Alors que Dassault Aviation peine à monter en cadence sur ses usines françaises, le groupe se tourne vers l’Inde. Depuis le Salon du Bourget, l’avionneur français a annoncé mercredi 18 juin mettre en place la première chaîne d’assemblage de Falcon hors de France, pour le modèle 2000 LXS destiné au marché international. Le 5 juin, il avait déjà annoncé la fabrication de fuselages pour le Rafale à partir de 2028 dans l’usine d’Hyberabad.
Si la délocalisation s’en tient à la production de sections de fuselage pour l’avion de combat, c’est l’assemblage complet des jets d’affaires Falcon 2000 et la production des ailes qui seront effectués à Nagpur, ville du centre-ouest de l’Inde. L'assemblage des sections avant des Falcon 6X et 8X sera également transféré sur ce site, précise Dassault dans un communiqué. Jusque-là, le site assemblait déjà des sections avant du Falcon 2000.
Des "centaines" d'embauches en prévision
Ces déplacements de production hors de l’Hexagone interviennent alors que Dassault travaille encore à la consolidation de sa chaîne de sous-traitants, qui freine sa montée en cadence. Ce problème touche surtout la production du Rafale – qui a notamment enregistré 26 commandes de Mumbaï en avril 2025 – mais aussi celle des Falcon.

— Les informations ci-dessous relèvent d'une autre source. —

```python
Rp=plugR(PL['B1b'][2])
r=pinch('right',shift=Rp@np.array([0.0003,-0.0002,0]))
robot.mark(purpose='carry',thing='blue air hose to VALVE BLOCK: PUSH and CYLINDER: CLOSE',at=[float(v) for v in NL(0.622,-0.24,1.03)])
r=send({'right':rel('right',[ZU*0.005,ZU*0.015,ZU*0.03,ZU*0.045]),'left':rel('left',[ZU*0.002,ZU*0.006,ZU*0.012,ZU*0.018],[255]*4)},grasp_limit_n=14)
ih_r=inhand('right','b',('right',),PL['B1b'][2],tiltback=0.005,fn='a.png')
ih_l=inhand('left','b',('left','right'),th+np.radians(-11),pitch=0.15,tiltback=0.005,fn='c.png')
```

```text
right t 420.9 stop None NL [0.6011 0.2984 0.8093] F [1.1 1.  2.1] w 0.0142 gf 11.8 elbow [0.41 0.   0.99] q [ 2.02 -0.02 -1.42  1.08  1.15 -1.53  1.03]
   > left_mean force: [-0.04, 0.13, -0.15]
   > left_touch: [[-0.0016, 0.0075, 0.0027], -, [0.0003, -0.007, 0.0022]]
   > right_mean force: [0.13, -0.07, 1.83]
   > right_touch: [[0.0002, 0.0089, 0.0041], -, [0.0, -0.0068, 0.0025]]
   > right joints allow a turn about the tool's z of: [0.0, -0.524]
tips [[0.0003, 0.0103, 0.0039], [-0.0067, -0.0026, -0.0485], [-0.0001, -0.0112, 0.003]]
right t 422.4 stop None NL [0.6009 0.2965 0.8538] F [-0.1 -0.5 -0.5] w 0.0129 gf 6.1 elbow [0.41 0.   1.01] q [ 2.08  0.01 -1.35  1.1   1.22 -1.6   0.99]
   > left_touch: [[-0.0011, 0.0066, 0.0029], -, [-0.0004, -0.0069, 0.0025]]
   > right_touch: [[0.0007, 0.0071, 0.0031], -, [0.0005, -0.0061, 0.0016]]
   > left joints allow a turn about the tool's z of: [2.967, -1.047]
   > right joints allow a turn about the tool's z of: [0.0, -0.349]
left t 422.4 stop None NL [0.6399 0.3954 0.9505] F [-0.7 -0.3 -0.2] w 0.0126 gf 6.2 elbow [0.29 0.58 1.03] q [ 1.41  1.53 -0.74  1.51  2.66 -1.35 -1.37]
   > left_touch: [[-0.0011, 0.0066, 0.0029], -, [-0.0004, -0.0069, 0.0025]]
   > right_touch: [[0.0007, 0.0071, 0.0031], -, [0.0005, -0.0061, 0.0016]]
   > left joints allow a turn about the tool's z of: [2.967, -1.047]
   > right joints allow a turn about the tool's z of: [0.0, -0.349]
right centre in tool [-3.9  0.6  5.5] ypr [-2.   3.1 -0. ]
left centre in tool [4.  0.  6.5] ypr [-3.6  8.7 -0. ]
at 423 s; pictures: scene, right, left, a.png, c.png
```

L’accord doit «contribuer à la reconnaissance de l’Inde comme un partenaire majeur dans la chaîne d’approvisionnement aéronautique mondiale», a salué Eric Trappier, PDG de Dassault Aviation. Créée en 2017, la coentreprise indienne du groupe français, Dassault Reliance Aerospace Limited (DRAL), prévoit de recruter «plusieurs centaines d'ingénieurs et de techniciens au cours de la prochaine décennie pour soutenir l’expansion de ses activités».